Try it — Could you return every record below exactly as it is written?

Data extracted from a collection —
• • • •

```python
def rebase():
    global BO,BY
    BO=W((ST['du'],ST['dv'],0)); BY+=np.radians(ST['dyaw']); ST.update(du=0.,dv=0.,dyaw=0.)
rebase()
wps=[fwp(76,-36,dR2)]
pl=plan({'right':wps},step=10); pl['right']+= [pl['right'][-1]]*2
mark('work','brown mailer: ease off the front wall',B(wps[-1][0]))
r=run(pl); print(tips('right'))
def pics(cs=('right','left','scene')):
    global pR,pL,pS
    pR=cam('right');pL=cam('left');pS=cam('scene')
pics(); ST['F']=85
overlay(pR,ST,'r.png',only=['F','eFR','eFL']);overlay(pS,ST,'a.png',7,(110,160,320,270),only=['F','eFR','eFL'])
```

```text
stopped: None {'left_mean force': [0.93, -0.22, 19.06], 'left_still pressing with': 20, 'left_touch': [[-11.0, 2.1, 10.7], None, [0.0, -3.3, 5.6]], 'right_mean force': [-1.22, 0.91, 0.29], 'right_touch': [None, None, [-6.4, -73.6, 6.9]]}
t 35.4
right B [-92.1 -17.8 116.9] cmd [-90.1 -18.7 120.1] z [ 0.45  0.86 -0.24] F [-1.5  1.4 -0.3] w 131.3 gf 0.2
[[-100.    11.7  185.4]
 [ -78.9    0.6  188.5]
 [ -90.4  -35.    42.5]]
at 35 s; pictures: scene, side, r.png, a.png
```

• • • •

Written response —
```python
def rebase():
    global BO,BY
    BO=W((ST['du'],ST['dv'],0)); BY+=np.radians(ST['dyaw']); ST.update(du=0.,dv=0.,dyaw=0.)
rebase()
wps=[fwp(76,-36,dR2)]
pl=plan({'right':wps},step=10); pl['right']+= [pl['right'][-1]]*2
mark('work','brown mailer: ease off the front wall',B(wps[-1][0]))
r=run(pl); print(tips('right'))
def pics(cs=('right','left','scene')):
    global pR,pL,pS
    pR=cam('right');pL=cam('left');pS=cam('scene')
pics(); ST['F']=85
overlay(pR,ST,'r.png',only=['F','eFR','eFL']);overlay(pS,ST,'a.png',7,(110,160,320,270),only=['F','eFR','eFL'])
```

```text
stopped: None {'left_mean force': [0.93, -0.22, 19.06], 'left_still pressing with': 20, 'left_touch': [[-11.0, 2.1, 10.7], None, [0.0, -3.3, 5.6]], 'right_mean force': [-1.22, 0.91, 0.29], 'right_touch': [None, None, [-6.4, -73.6, 6.9]]}
t 35.4
right B [-92.1 -17.8 116.9] cmd [-90.1 -18.7 120.1] z [ 0.45  0.86 -0.24] F [-1.5  1.4 -0.3] w 131.3 gf 0.2
[[-100.    11.7  185.4]
 [ -78.9    0.6  188.5]
 [ -90.4  -35.    42.5]]
at 35 s; pictures: scene, side, r.png, a.png
```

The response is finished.